While the army was getting ready, Rosalie the Witch went to the central edge of the Fog Bank and fearlessly entered it. There she called for the King of the Giant Frogs, who came at her bidding, and the two held an earnest and long talk together. Meantime, Cap'n Bill had the army assembled in the Court of the Statues, where Queen Mayre appeared and told the Pinkies that the sailorman was to be Commander in Chief of the Expedition and all must obey his commands. Then Cap'n Bill addressed the army and told them what the Fog Bank was like. He advised them all to wear their raincoats over their pretty pink clothes so they would not get wet, and he assured them that all the creatures to be met with in the Fog were perfectly harmless.

"When we come to the Blue Country, though," he added, "you're liable to be pretty busy.

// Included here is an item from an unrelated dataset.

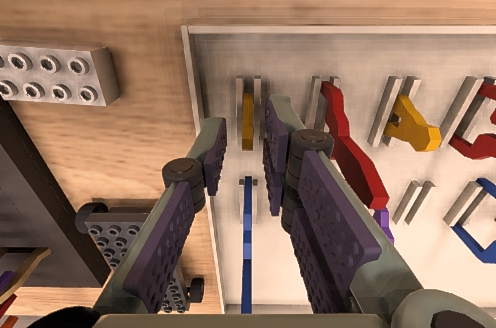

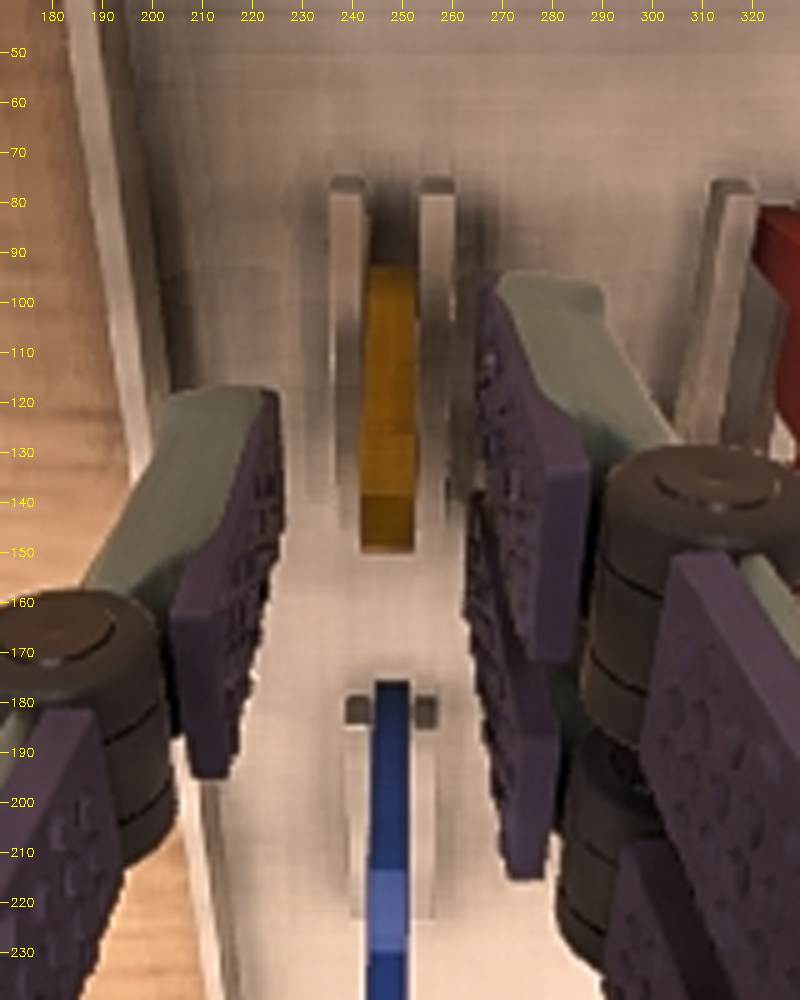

The Blueskins are tall an' lanky, an' ugly an' fierce, an' if they happen to capture you, you'll all be patched, which is a deep disgrace an' a uncomfortable mix-up."

"Will they throw us over the edge?" asked Captain Tintint.

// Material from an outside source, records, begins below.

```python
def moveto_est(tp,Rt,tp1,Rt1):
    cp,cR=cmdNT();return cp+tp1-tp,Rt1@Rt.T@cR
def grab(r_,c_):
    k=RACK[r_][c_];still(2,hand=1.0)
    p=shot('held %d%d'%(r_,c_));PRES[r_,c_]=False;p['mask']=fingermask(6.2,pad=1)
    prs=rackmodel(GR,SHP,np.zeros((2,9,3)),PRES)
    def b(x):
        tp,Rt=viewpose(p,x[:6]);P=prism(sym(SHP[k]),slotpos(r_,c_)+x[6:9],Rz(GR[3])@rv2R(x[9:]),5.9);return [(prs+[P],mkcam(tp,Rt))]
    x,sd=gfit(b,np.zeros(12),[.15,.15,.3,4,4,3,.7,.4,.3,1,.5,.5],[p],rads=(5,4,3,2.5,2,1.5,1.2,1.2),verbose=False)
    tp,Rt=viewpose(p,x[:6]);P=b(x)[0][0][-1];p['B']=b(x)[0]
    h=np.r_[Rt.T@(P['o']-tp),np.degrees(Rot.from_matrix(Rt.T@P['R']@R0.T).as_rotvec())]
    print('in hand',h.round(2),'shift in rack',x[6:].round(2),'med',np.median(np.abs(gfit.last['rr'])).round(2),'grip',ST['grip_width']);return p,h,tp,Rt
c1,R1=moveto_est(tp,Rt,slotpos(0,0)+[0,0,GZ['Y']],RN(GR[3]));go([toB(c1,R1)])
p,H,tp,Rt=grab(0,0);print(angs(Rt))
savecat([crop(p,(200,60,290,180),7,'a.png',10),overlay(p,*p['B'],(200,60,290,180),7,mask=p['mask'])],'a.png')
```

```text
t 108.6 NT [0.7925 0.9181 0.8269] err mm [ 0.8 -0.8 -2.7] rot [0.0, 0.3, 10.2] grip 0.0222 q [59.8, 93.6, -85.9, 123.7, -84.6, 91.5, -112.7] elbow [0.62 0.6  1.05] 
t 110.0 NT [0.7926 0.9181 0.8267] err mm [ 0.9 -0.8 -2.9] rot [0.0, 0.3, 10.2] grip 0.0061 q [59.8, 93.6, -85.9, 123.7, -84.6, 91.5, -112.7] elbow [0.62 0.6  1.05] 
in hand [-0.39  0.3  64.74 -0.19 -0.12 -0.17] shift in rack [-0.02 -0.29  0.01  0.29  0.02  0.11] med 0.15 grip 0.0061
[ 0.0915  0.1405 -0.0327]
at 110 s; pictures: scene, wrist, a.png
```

"I don't think so," replied Cap'n Bill. "While I was there I never heard the edge mentioned. They're cruel enough to do that--'specially the Boolooroo--but I guess they've never thought o' throwin' folks over the edge. They fight with long cords that have weights on the ends, which coil 'round you an' make you helpless in a jiffy; so whenever they throw them cords you mus' ward 'em off with your long sticks. Don't let 'em wind around your bodies, or you're done for."

He told them other things about the Blueskins, so they would not be frightened when they faced the enemy and found them so different in appearance from themselves, and also he assured them that the Pinkies were so much the braver and better armed that he had no doubt they would easily conquer.

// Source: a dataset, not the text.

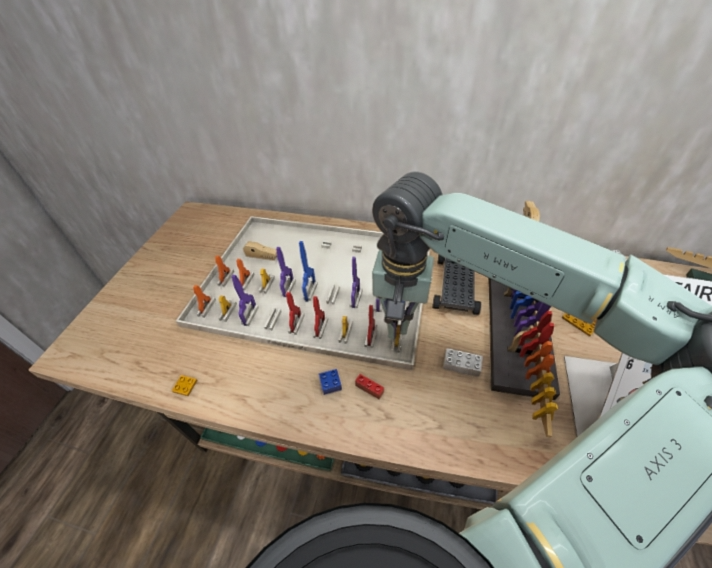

On the third day, just at sunrise, the army moved forward to the Fog Bank, headed by Cap'n Bill, clad in an embroidered pink coat with wide, flowing pink trousers, and accompanied by Trot and Button-Bright and Rosalie the Witch, all bundled up in their pink raincoats. The parrot was there, too, as the bird refused to be left behind.

They had not advanced far into the deep fog when they were halted by a queer barrier consisting of a long line of gigantic frogs, crouching so close together that no Pinkie could squeeze between them. As the heads of the frogs were turned the other way, toward the Blue Country, the army could not at first imagine what the barrier was. But Rosalie said to them, "Our friends the frogs have agreed to help us through the Fog Bank. Climb upon their backs, as many on each frog as are able to hold on, and then we shall make the journey more quickly." Obeying this injunction, the Pinkies began climbing upon the frogs, and by crowding close together, all were able to find places. On the back of the King Frog rode Trot and her parrot, besides Rosalie, Button-Bright, Cap'n Bill and the captains of the two companies of the army.

When all were seated, clinging to one another so they would not slide off, Cap'n Bill gave the word of command and away leaped the frogs, all together. They bounded a long distance at this jump--some farther than others--and as soon as they landed they jumped again, without giving their passengers a chance to get their breaths. It was a bewildering and exciting ride, but a dozen of the huge jumps accomplished the journey, and at the edge of the Fog Bank each frog stopped so suddenly that the Pinkies went flying over their heads to tumble into the blue fields of the Blue Country, where they rolled in a confused mass until they could recover and scramble to their feet. No one was hurt, however, and the King Frog had been wise enough to treat his passengers more gently by slowing down at the edge and allowing his riders to slip to the ground very comfortably.

Cap'n Bill at once formed his army into line of battle and had them all remove the cumbersome raincoats, which they piled in a heap at the edge of the Fog Bank. It was a splendid array of warriors, and from where they stood they could discover several Blueskins rushing in a panic toward the Blue City as fast as their long, blue legs could carry them.

"Well, they know we're here, anyhow," said Cap'n Bill, "and instead of waitin' to see what'll they do, I guess we'll jus' march on the City an' ask 'em to please surrender."